The proof is the cure
Yet nephrologists are still divided about whether suPAR actually attacks the kidneys—and if so, how aggressively. Doubters point to the conflicting clinical results and the slow progress of kidney damage in Reiser's mice with elevated suPAR levels. The original 2011 animal and clinical data are "as complete as you can get," Vincenti says. "But at some point, there has to be independent duplication of that data."
Several unresolved issues might explain the discrepancies. Different forms of suPAR can circulate in the blood, and some variants might be more pathogenic than whole suPAR. And a team led by Minnie Sarwal of UCSF, Dany Anglicheau of Necker Hospital in Paris, and Reiser has shown that in FSGS, a second blood-borne factor, an anti-CD40 autoantibody, works with suPAR to attack podocytes. "Everyone agrees it's more complicated" than the initial findings in 2011 suggested, Reiser concedes. "But meanwhile, the data gets stronger and stronger that suPAR is the worst toxin you can have for the kidneys."
The data gets stronger and stronger that suPAR is the worst toxin you can have for the kidneys.
The controversy may not be resolved to everyone's satisfaction until a human trial indisputably shows that removing suPAR cures or slows the progression of kidney disease. Several groups are trying to develop a monoclonal antibody drug that would remove suPAR from the blood. One such group is Trisaq, a company Reiser and Sever founded in 2011. Vincenti said his group also has developed monoclonal antibodies to suPAR for clinical testing. "I was excited to try it in patients," he says. "But we could not demonstrate, at least in our samples, that suPAR was a biomarker for either FSGS or recurrent FSGS. [That's] held it back."
The first human proof may come not from a drug, but from a medical device. Miltenyi Biotec, a company in Bergisch Gladbach, Germany, makes apheresis devices, which remove substances from plasma, and it is developing a technology that would selectively scrub suPAR out of patients' blood. "The key question," notes CEO Stefan Miltenyi, "is if suPAR is the cause [of] renal diseases or just a bystander molecule." Miltenyi hopes to launch a clinical trial in 2019.

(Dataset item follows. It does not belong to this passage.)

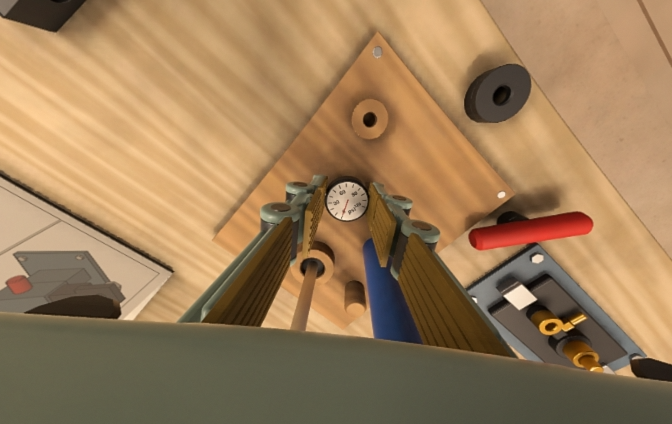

For FSGS patients such as Henry, who relies on 8-hour overnight sessions of dialysis to stay alive, a breakthrough therapy can't come soon enough. But suPAR is already beginning to influence clinical decisions. Singh, Henry's transplant physician, has used suPAR levels to manage the care of several kidney patients. And since 2013, every patient arriving at the emergency department at Copenhagen University Hospital Hvidovre has undergone suPAR testing to help physicians make triage and discharge decisions.

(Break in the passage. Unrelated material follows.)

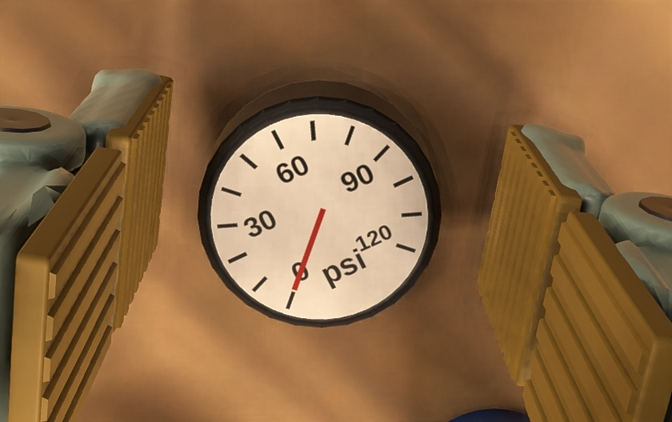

Reiser often likens suPAR to cholesterol—a key marker and disease-associated molecule that can be monitored and, perhaps, ultimately controlled. But the main lesson of suPAR, he believes, is cautionary in an age of genomics and personalized medicine. Although a huge amount of attention (and government coin) has been devoted to identifying genes associated with disease, the environment can sometimes trump them. "I think that the gene adds to the risk profile—it's part of the picture," he concedes. "But the environment is a way-underestimated modifier that becomes way more important, quite frankly, than the underlying gene event. And this is … a beautiful illustration of exactly that principle."